Umfrage

KfW Research: Elektroautos werden vor allem auf dem Land genutzt

Elektroautos sind einer Umfrage zufolge verstärkt in ländlichen Regionen vertreten. KfW Research hat rund 4.000 Haushalte in Deutschland zu dem Thema befragt. Dabei ging es auch um die Motive für und wieder einer Anschaffung.

Diana Schellhas, 19.05.2021, 11:12 Uhr
Ladestation ElektroautoBei den Motiven für den Kauf eines Elektroautos überwiegen laut Umfrage die Klimaschutzaspekte.© mmphoto / AdobeStock

Der Bestand an Elektroautos in Deutschland ist nach wie vor gering, entwickelt sich aber dynamisch: Im vergangenen Jahr machten diese Fahrzeuge laut Kraftfahrtbundesamt bereits knapp 14 Prozent aller Neuzulassungen aus – Perspektive weiter steigend. Eine Sonderauswertung des KfW-Energiewendebarometers gibt nähere Einblicke dazu, was und wer hinter diesem Anstieg steht.

1,3 Prozent der Haushalte besitzen ein Elektroauto

Der repräsentativen Befragung von KfW Research zufolge besitzen zurzeit 1,3 Prozent der Haushalte in Deutschland ein batterieelektrisches Auto oder einen Plug-in-Hybrid. Weitere 1,1 Prozent der Haushalte planen demnach die Nutzung binnen eines Jahres.

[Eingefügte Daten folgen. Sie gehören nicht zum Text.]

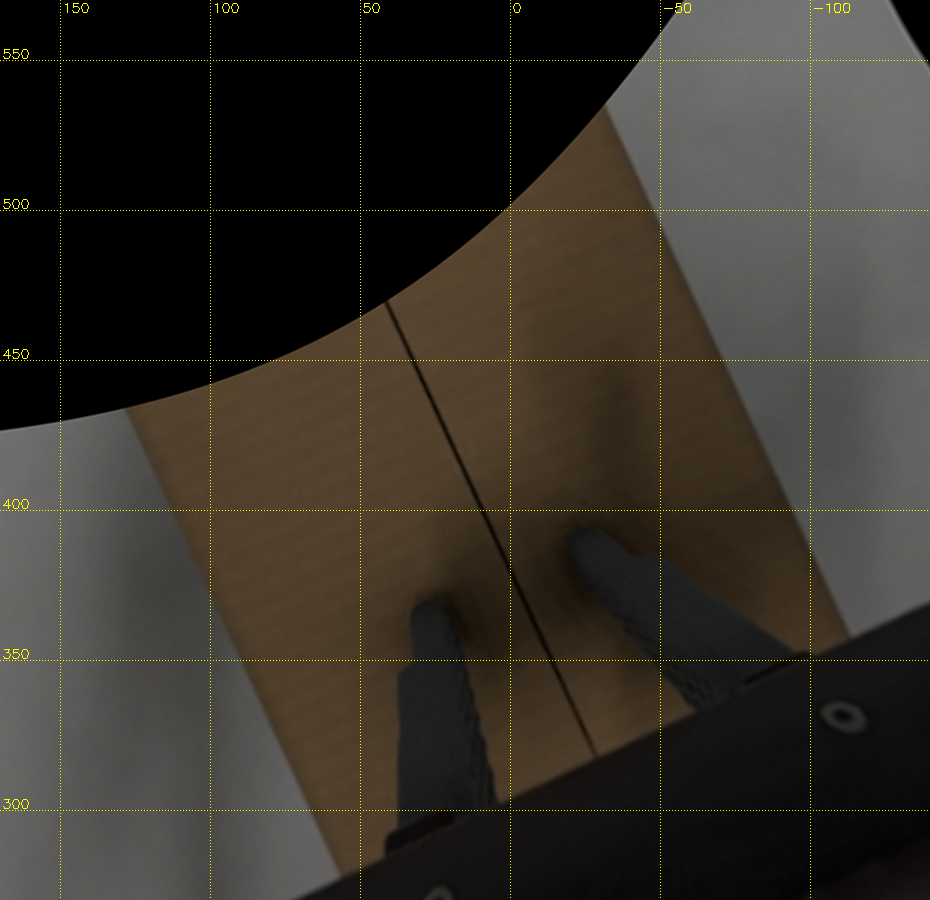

Haushalte mit überdurchschnittlichen Einkommen nutzten rund dreimal so häufig Elektrofahrzeuge wie unterdurchschnittlich verdienende Haushalte. Ähnliches gelte für Haushalte, die in Ein- oder Zweifamilienhäusern wohnen: Hier seien Elektroautos mehr als doppelt so häufig anzutreffen wie bei Objekten mit mehreren Parteien. Auch das Alter der Personen spiele eine Rolle. Bei jüngeren liege der Anteil etwa doppelt so hoch wie bei älteren Personen. Zudem zeigten sich Unterschiede je nach Wohnsitz des Haushalts. Im ländlichen Raum liege der Anteil rund 50 Prozent höher als in den Mittel- und Großstädten. Dies dürfte zumindest in Teilen auf die Lade- bzw. Stellplatzmöglichkeiten zurückzuführen sein, die auf dem Land in der Regel besser seien als in der Stadt.

Befragte ohne E-Autos: rund 32 Prozent planen keine Anschaffung

Zur Abschätzung der künftigen Nutzung hat KfW Research diejenigen Haushalte gefragt, die noch kein E-Auto nutzen und dies auch nicht binnen eines Jahres planen, ob bzw. wann sie sich für ein Elektrofahrzeug entscheiden könnten. Etwa die Hälfte von diesen geht davon aus, in der Zukunft ein Elektroauto im Alltag zu nutzen; 6 Prozent bereits in den nächsten 2–3 Jahren, 21 Prozent innerhalb von 4 bis 10 Jahren und weitere 22 Prozent im Zeitraum danach. Etwa ein Drittel (32 Prozent) der Haushalte erwartet keinen Umstieg auf ein Elektroauto. Immerhin rund 15 Prozent sehen der Umfrage zufolge ebenfalls keine Nutzung, kommen allerdings generell ohne Auto aus. Diese Werte bewegen sich insgesamt auf dem Vorjahresniveau, sodass von einer unveränderten Dynamik bei der Nutzung von E-Mobilität ausgegangen werden könne.

Was spricht für und gegen die Anschaffung eines E-Autos

Bei den Motiven für die Anschaffung eines E-Fahrzeugs überwiegen laut Umfrage die Klimaschutzaspekte (78 Prozent) und der innovative Charakter der Technik (62 Prozent). Hauptgründe gegen eine Anschaffung sind neben dem hohen Preis (61 Prozent) vor allem Bedenken hinsichtlich der Praktikabilität, z. B. mit Blick auf Ladeinfrastruktur (69 Prozent) und Reichweite (54 Prozent). Zweifel an der Umweltbilanz von Elektroautos haben im Zeitverlauf zugenommen und werden inzwischen von fast jedem zweiten Haushalt (48 Prozent in 2020 gegenüber 36 Prozent in 2017) geäußert.